MORE THAN 100 AQUATIC-SCIENCE SOCIETIES SOUND CLIMATE ALARM, AND YOU SHOULD TOO
Piotr RZYMSKI
Department of Environmental Medicine, Poznan University of Medical Sciences, PoznaĆ, Poland
Abstract
In 2020, due to the urgency of the situation, 111 aquatic-science societies, collectively representing over 80,000 researchers from 7 continents, issued a statement on how human-driven climate change is affecting aquatic resources, which are now under their greatest threat in human history, but which are essential for future of humankind. The statement (available under the link: go.nature.com/2lq9zma) also provided the needed responses, including drastically curbing the release of greenhouse emissions, a rapid transition towards energy sources and other products and services that do not release greenhouse gases, easing other environmental stressors that act synergistically with climate change.
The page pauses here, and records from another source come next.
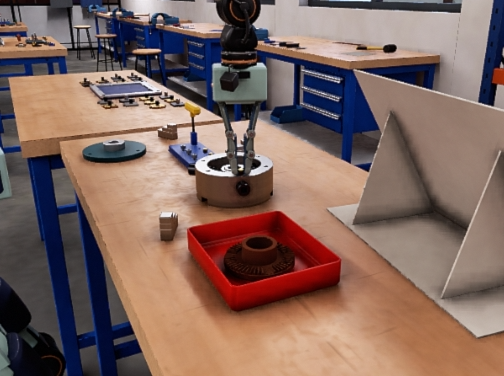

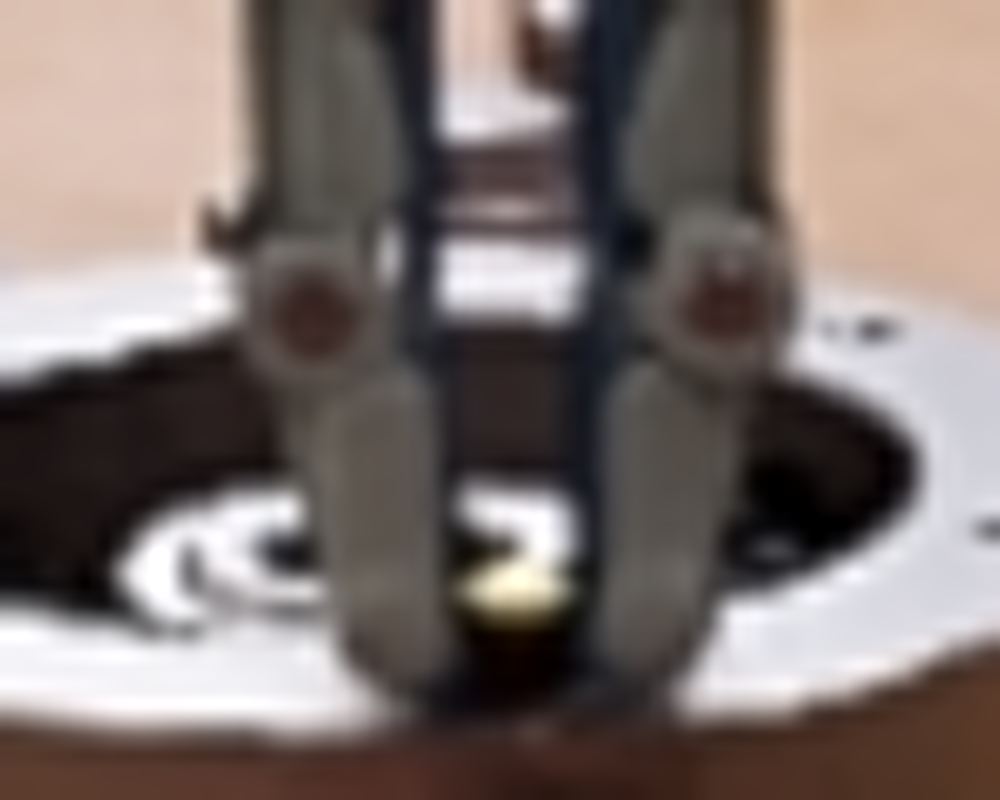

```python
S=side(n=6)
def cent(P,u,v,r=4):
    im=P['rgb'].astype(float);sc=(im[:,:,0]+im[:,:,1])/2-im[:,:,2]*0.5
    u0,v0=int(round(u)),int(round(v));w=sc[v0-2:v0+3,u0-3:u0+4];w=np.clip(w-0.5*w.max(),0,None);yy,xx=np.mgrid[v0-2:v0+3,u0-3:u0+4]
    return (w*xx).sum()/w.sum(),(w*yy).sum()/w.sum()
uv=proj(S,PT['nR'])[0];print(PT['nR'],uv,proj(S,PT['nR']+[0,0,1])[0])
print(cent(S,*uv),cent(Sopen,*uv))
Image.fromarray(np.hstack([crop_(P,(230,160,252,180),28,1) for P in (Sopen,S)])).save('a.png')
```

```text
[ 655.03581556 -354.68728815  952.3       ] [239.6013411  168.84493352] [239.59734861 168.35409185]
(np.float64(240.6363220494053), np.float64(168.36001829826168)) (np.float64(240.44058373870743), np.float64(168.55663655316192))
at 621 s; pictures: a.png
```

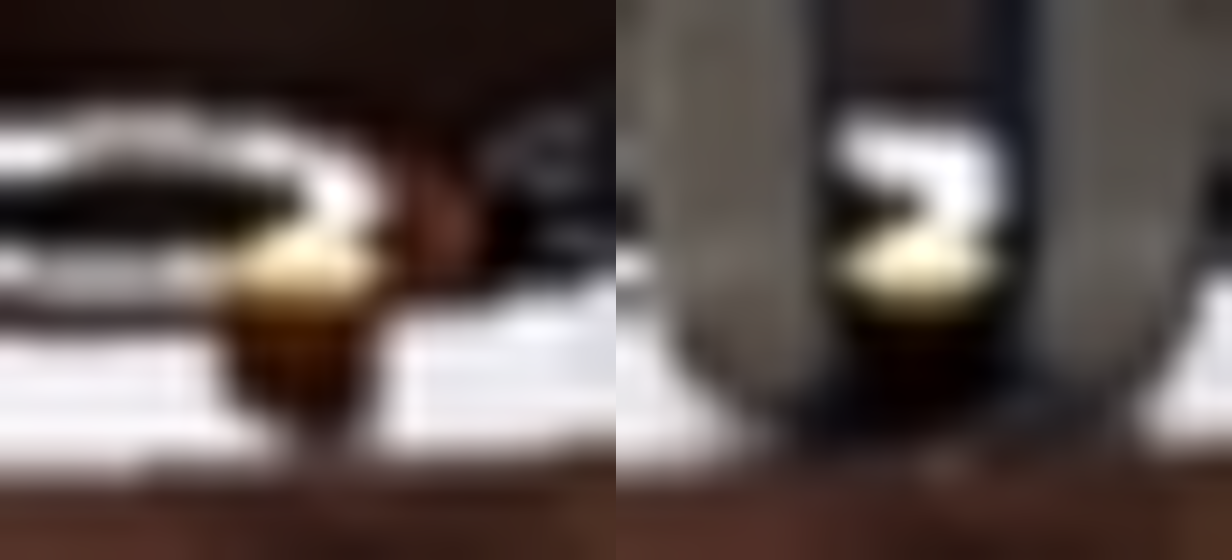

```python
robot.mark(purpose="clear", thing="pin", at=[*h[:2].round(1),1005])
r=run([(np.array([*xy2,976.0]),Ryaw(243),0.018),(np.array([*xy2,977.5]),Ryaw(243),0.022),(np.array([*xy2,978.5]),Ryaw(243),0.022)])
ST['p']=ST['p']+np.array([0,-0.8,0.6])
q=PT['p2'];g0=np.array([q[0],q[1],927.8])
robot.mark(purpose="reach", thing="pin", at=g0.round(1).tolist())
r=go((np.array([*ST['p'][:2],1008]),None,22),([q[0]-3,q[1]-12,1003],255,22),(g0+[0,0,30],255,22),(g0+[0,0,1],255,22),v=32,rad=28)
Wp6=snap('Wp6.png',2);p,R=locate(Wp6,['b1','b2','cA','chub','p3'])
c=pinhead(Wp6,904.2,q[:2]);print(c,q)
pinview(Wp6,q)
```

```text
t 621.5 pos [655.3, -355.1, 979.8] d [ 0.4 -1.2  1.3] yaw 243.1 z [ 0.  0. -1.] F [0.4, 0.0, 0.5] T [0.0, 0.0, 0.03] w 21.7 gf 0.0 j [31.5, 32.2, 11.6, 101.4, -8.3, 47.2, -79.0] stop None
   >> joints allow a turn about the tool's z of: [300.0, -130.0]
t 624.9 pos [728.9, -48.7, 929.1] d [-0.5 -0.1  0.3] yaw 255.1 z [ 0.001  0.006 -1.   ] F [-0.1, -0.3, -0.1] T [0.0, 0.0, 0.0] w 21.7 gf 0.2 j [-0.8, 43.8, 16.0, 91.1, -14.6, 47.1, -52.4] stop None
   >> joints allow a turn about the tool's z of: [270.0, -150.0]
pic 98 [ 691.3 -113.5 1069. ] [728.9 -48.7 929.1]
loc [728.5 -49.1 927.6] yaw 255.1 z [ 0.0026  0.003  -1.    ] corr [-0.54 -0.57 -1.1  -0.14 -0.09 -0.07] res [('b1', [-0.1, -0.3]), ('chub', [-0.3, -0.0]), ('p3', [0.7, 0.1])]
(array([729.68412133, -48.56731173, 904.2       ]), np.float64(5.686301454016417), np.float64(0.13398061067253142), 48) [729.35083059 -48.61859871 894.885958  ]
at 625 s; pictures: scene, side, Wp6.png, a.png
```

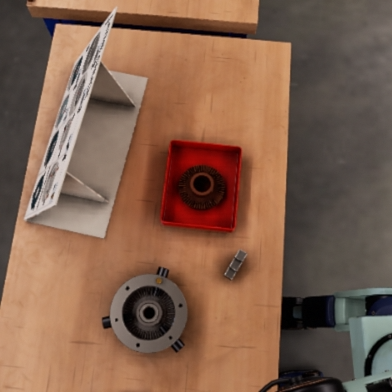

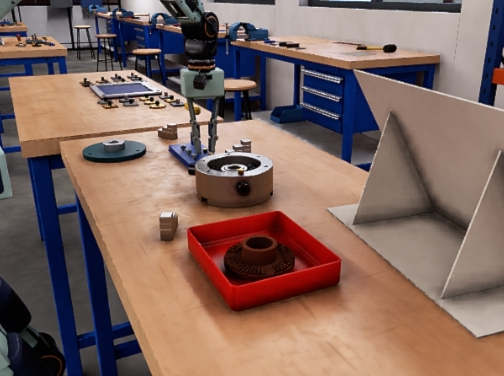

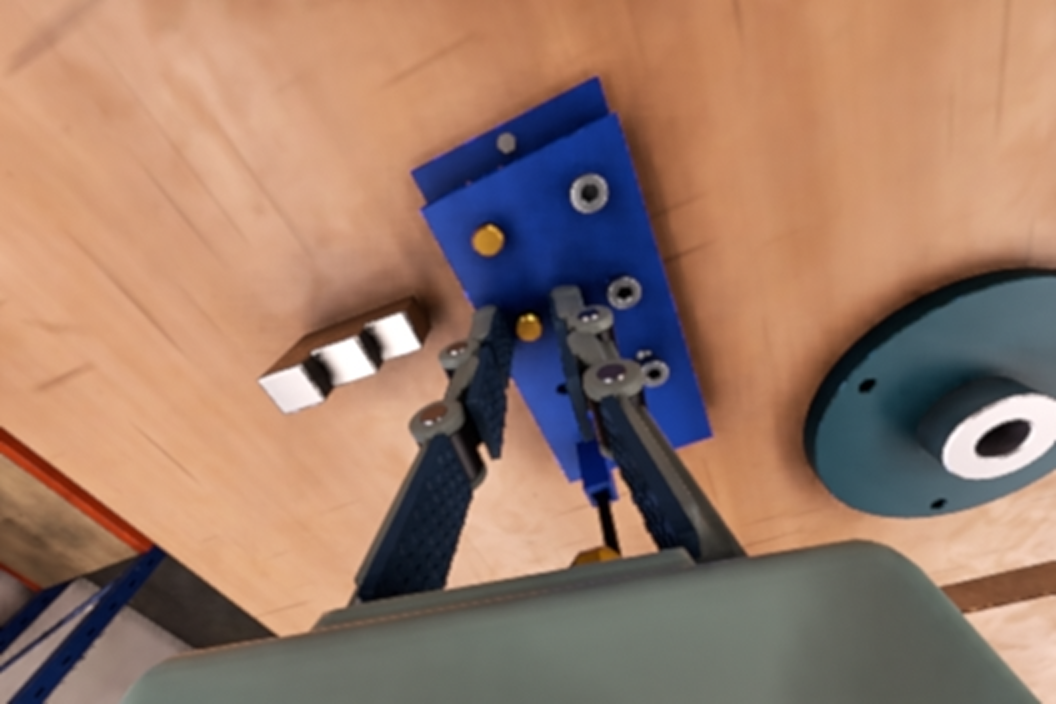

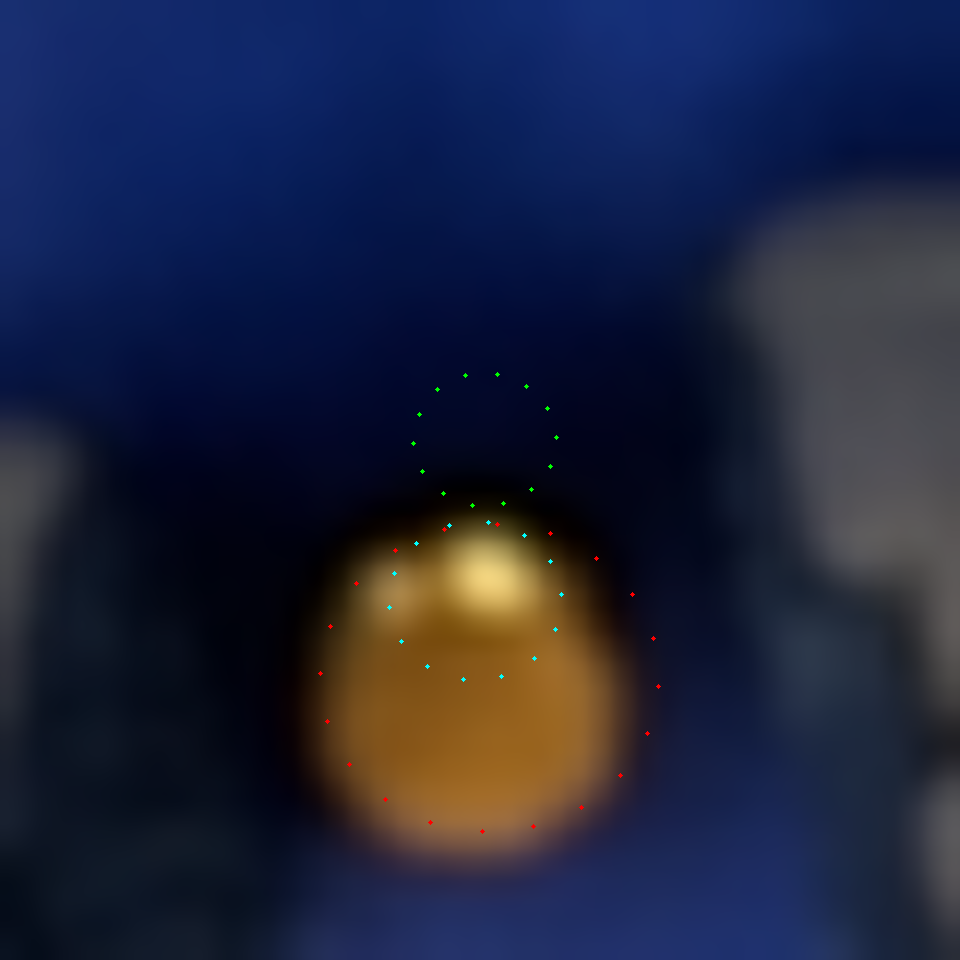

The statement calls on leaders and the public to act now to protect and sustain global aquatic ecosystems and their services, on which we all depend. Climate change, magnified by several positive feedback loop mechanisms, can have unprecedented economic, political, health and social impacts. It requires mitigation and adaptation measures and support for low-and-middle-income countries to tackle what is quickly becoming a moral crisis; that is, those who are least responsible will suffer the highest cost. The future generations will know if we succeeded or failed.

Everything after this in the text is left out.